Incorporated Business – Business that has a separate legal identity from its owner(s) e.g. If the business goes bankrupt, the owners won’t be held responsible and only lose the money they invested.
Unlimited Liability – (Owners are held liable for the business. If the business goes in debt, the owner needs to pay back with their own money.
Limited Liability – (Opposite of Unlimited liability, If a business fails, the owners only lose what they invested)
Main forms of business organisations
Unincorporated Businesses
- Sole Trader – Owned and operated by one person.
Advantages
- Cheap and easy to startup
- Full control of your own business
Disadvantages
- Unlimited Liability
- If the owner dies, the business no longer exists
- Less money / difficult to expand business
- Partnership – Similar to a sole trader but there are 2 owners.
Advantages
- 2 Owners mean that more money can be invested
- Less work since tasks can be done by 2 owners.
- Losses can be distributed among the 2 owners
Disadvantages
- Unlimited Liability
- If one owner dies/quits, the business no longer legally exists.

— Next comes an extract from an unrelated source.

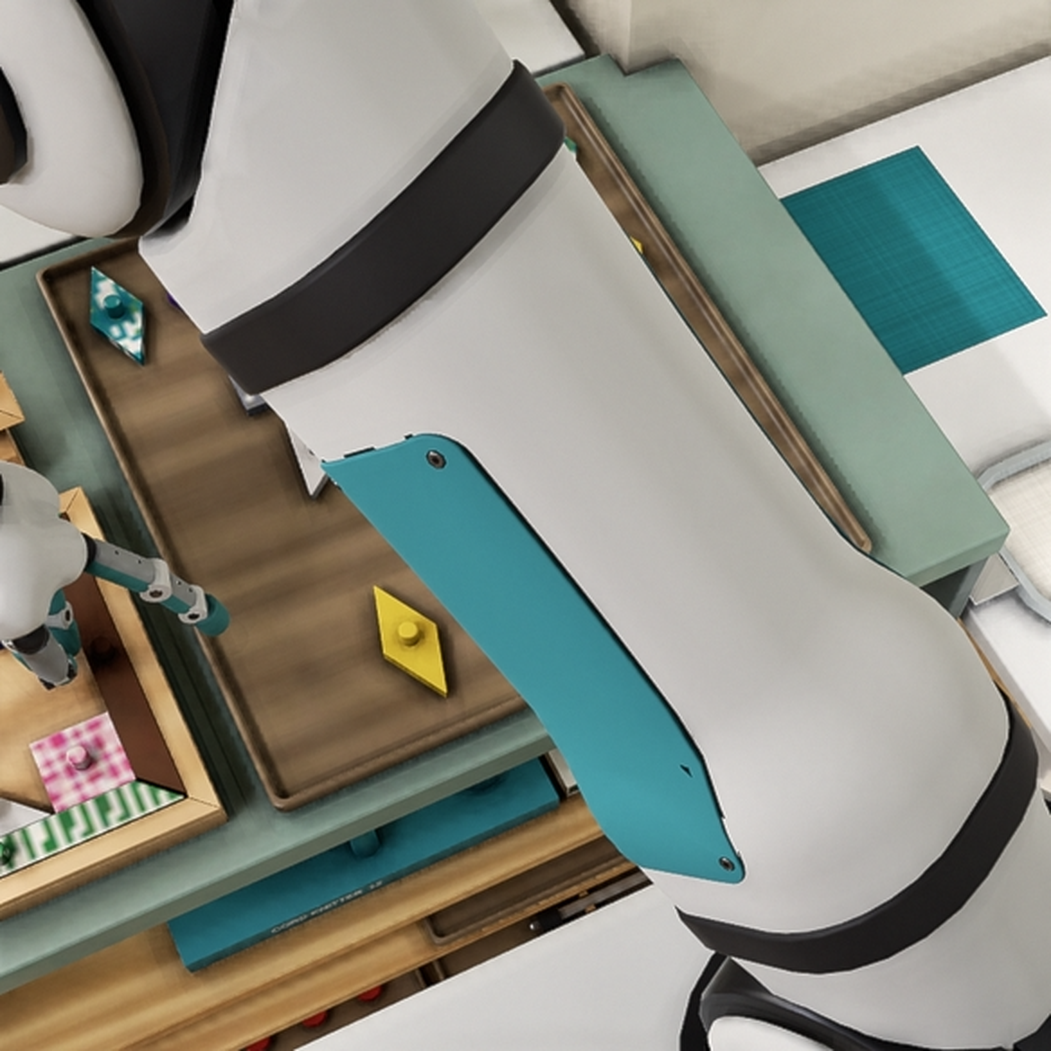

- There can be disagreement between the 2 owners.
Incorporated Businesses
- Private limited company (LTD) – Owned by shareholders.
Advantages
- Limited Liability to all shareholders
- Capital can be invested by many shareholders
- Cheaper to set up than public limited companies
- Continuity of existence – If the business owner dies, the business still exists.
Disadvantages
- Slower to startup (many legal documents needs to be signed)
- Shares can only be sold to family and friends
- Other shareholders need to agree before shares can be sold
- Public limited company (PLC) – Similar to a private limited company but shares can be sold to the public. Great for large companies.
Advantages
- Limited Liability
- Shares can be sold to the general public without permission (Capital (Money) can be raised quickly)
- Continuity of existence
- Company can grow and expand quickly
Disadvantages
- Complicated legal documents (Wastes money and time)
- Expensive to start up
- Company can grow large very quickly which will be difficult to control
- Original owners of the business may lose control of the company
- Shareholders may vote who manages the business in AGM (loss of control)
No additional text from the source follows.